Life is hard, and medicine is hard. I could not do it without the strength of God. I pray for my staff and patients every day because I want, and need, to enlist the power of the Almighty on their behalf. The health and well-being of our patients and clients is so important, I do not know how caregivers could do otherwise. I strongly encourage all care givers to pray with and for their patients regularly.

People who deny Christ are still under the sovereignty of God. Muslims believe in a sovereign lord of the universe, as do Orthodox Jews. Patients of other religions and secularists, agonists, and atheists will react in accordance with their own beliefs. Therapists will do likewise.

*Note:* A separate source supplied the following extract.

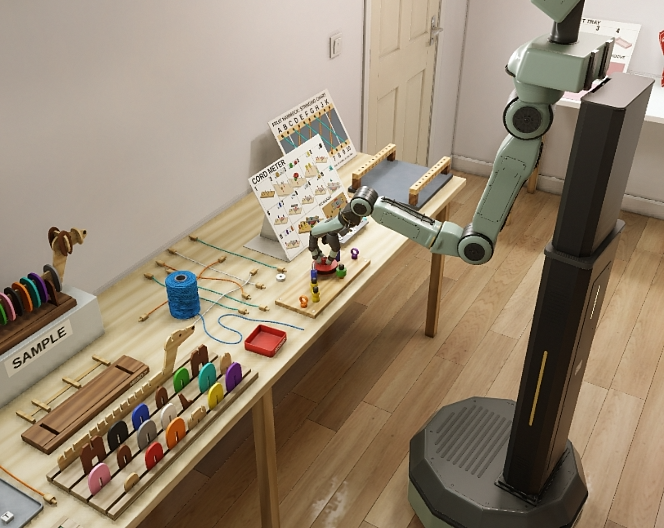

Conclusion – Putting it all together

The Context of Care and Recovery paradigm focuses attention on the entire milieu surrounding a patient and family. Consider an obese, elderly woman suffering from arthritis, depression and diabetes. Many people will be involved in her care:

  1. She will comply with instructions and actively participate in all aspects of her care.
  2. Her family will help her with medications, appointments, diet, exercise, sleep, and coordinating with professional caregivers and other stakeholders. Her close friends will assist the family in these efforts.
  3. Her pastor will preach and teach on health issues occasionally, provide pastoral care, and lead the church to support her and others like her.
  4. Her church administrator will help organize elder transportation and an immunization fair to help keep her from getting the flu.
  5. Her employer will arrange her schedule to accommodate appointments and provide an employee assistance program to optimize her support at work.
  6. Her community pool offers a water aerobics and workout class that will help her move better, lose weight, and have better blood sugar control.
  7. Companies will support health in their employees, workplaces, and communities.
  8. Local, state, and federal government will help ensure a safe and healthful environment.

By helping coordinate the environment and all of its players, the patient, the family, the church, and all involved will benefit.

References

[1] Doug Saunders, Arrival City – How the Largest Migration in History is Reshaping Our World, Pantheon Books, New York, 2010, 282.